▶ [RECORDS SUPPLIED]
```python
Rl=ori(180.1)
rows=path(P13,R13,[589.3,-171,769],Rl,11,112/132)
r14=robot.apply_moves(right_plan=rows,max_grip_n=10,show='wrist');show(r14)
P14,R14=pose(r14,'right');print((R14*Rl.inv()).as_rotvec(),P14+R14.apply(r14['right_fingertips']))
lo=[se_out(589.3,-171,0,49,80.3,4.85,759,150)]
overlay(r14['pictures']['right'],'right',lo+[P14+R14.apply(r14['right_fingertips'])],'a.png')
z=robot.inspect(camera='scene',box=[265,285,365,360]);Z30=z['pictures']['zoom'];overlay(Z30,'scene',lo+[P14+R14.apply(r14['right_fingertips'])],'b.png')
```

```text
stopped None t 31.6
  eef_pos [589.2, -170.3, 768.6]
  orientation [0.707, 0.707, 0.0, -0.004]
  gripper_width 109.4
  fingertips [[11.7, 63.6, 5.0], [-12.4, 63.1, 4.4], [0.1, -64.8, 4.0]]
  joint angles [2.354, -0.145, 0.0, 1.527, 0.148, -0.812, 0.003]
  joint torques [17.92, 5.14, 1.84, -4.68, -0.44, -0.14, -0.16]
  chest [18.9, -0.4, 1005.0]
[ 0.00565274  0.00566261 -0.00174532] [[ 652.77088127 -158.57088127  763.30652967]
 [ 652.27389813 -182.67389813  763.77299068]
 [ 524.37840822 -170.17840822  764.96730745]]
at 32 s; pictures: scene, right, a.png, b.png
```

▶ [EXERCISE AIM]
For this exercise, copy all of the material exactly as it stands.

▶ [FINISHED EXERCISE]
```python
Rl=ori(180.1)
rows=path(P13,R13,[589.3,-171,769],Rl,11,112/132)
r14=robot.apply_moves(right_plan=rows,max_grip_n=10,show='wrist');show(r14)
P14,R14=pose(r14,'right');print((R14*Rl.inv()).as_rotvec(),P14+R14.apply(r14['right_fingertips']))
lo=[se_out(589.3,-171,0,49,80.3,4.85,759,150)]
overlay(r14['pictures']['right'],'right',lo+[P14+R14.apply(r14['right_fingertips'])],'a.png')
z=robot.inspect(camera='scene',box=[265,285,365,360]);Z30=z['pictures']['zoom'];overlay(Z30,'scene',lo+[P14+R14.apply(r14['right_fingertips'])],'b.png')
```

```text
stopped None t 31.6
  eef_pos [589.2, -170.3, 768.6]
  orientation [0.707, 0.707, 0.0, -0.004]
  gripper_width 109.4
  fingertips [[11.7, 63.6, 5.0], [-12.4, 63.1, 4.4], [0.1, -64.8, 4.0]]
  joint angles [2.354, -0.145, 0.0, 1.527, 0.148, -0.812, 0.003]
  joint torques [17.92, 5.14, 1.84, -4.68, -0.44, -0.14, -0.16]
  chest [18.9, -0.4, 1005.0]
[ 0.00565274  0.00566261 -0.00174532] [[ 652.77088127 -158.57088127  763.30652967]
 [ 652.27389813 -182.67389813  763.77299068]
 [ 524.37840822 -170.17840822  764.96730745]]
at 32 s; pictures: scene, right, a.png, b.png
```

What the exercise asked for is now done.